After all, with all the overflow servers creating various “zone instances,” it’s not as if defeating the Ancient Karka was really a one time ever event either. There were multiple Ancient Karkas for different folks on different overflow servers. I hear some enterprising fellows even managed to use the partying/guest invite system to defeat multiple Ancient Karkas on alts and get more stuff out of that very nice chest.
So why not limit the group sizes even further to something a little more sane?
Such as that experienced in the Mad King’s Clock Tower, about oh, 15-20 people?
Or go back to dungeon sizes and have it for 1-5 people… I am loving Fractal of the Mists, by the by, and I’ll cover that in a later post.
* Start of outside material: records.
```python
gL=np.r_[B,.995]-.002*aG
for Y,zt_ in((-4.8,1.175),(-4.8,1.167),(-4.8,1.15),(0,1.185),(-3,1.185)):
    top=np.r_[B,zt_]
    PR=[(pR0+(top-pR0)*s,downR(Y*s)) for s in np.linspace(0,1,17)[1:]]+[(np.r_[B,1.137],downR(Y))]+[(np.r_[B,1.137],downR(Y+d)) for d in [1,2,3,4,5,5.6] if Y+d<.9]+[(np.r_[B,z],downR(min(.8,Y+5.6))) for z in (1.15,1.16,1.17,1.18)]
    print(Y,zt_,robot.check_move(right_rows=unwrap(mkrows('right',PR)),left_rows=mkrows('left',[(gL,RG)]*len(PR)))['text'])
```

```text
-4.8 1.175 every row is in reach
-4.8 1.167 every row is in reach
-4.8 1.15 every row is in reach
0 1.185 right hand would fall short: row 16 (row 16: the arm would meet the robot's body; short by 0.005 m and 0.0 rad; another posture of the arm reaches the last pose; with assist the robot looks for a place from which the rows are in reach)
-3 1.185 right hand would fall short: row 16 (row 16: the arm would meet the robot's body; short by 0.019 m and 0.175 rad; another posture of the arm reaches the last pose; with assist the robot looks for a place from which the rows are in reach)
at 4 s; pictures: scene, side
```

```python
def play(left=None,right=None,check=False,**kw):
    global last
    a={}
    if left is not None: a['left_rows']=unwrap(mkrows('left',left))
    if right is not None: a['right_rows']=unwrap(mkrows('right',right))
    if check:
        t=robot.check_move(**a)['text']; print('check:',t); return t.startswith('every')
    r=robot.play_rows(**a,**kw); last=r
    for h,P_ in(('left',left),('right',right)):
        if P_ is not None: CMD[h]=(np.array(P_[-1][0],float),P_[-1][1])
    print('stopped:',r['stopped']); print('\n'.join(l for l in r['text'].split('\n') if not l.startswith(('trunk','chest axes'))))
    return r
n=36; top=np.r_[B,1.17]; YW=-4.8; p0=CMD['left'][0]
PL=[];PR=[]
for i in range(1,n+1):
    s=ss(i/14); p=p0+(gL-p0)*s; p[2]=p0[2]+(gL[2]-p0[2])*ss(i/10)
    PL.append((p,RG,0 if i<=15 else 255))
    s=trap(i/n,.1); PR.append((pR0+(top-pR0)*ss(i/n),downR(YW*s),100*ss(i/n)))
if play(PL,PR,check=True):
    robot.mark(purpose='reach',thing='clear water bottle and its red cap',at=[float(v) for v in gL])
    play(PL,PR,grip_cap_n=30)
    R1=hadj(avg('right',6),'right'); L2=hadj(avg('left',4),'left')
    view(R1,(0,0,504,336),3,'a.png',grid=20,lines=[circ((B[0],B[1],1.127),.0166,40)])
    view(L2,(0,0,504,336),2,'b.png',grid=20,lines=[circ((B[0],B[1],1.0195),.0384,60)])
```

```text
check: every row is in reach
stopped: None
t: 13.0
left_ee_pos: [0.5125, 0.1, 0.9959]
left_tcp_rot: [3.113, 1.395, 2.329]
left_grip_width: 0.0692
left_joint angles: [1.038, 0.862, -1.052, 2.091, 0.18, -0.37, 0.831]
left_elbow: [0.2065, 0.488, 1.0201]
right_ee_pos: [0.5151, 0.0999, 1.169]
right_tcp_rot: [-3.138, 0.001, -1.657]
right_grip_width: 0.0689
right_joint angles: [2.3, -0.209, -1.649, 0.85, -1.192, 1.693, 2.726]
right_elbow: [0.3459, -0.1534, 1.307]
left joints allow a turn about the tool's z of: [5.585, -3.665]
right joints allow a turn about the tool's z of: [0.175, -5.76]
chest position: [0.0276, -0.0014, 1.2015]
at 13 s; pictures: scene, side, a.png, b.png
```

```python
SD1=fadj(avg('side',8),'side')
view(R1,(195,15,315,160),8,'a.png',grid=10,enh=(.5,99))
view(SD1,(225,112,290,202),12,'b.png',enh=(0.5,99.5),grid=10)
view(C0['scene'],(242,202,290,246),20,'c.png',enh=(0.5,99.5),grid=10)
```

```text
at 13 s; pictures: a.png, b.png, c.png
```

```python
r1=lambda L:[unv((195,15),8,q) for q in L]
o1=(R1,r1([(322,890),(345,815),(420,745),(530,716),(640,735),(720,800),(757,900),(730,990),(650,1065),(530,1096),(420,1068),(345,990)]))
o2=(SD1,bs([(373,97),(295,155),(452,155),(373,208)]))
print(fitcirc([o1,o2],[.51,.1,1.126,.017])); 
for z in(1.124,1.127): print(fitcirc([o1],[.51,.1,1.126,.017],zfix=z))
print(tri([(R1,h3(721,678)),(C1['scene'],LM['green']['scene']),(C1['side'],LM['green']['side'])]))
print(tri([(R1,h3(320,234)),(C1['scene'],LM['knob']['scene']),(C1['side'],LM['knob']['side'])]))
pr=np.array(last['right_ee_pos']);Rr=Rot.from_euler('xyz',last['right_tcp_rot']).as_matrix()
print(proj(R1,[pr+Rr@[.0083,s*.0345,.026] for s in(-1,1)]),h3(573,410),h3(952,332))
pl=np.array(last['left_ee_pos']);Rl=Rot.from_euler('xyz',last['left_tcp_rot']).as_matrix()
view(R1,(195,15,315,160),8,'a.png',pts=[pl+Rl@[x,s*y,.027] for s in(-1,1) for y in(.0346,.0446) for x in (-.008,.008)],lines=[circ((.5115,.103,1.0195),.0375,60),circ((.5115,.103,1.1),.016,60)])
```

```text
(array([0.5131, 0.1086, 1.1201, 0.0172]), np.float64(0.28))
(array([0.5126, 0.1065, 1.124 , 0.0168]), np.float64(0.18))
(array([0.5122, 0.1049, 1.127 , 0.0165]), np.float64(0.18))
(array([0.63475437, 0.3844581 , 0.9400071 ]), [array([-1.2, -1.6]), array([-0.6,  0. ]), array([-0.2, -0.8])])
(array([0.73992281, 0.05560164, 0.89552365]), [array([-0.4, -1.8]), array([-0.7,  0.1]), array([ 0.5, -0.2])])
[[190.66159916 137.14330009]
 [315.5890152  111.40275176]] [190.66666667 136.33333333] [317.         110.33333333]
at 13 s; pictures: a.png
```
If we really must, then oh, cap it at 30-50 players a zone or something.
Phase 2 already was showing random staggered timings per overflow instance. On purpose or by accident, I don’t know. But if you’re going to do that, then fer heavens’ sake, stagger it to 3 hour intervals and let folks from all timezones participate, just as in Guild Wars 1.
Lock out the reward if you want, and have it only a one-time claimable reward.
I truly see no functional difference between a limited time event and these so-called “one-off” events except the former is fairer for more parties, and the latter a whole lot more exclusionary for no real meaningful reason.
Story is no excuse. I helped Kormir do you-know-what in Guild Wars 1 after defeating Abaddon. It was a ONE-TIME per character event (unless you joined another player’s party to help them.) It was just staggered off from other peoples’ experiences, and I think that’s perfectly okay and a lot more respectful of everyone’s time.
Trying to make all people at all times in the world share that one singular event?
Guarantees that they will share a laggy crowded un-immersive bugfest.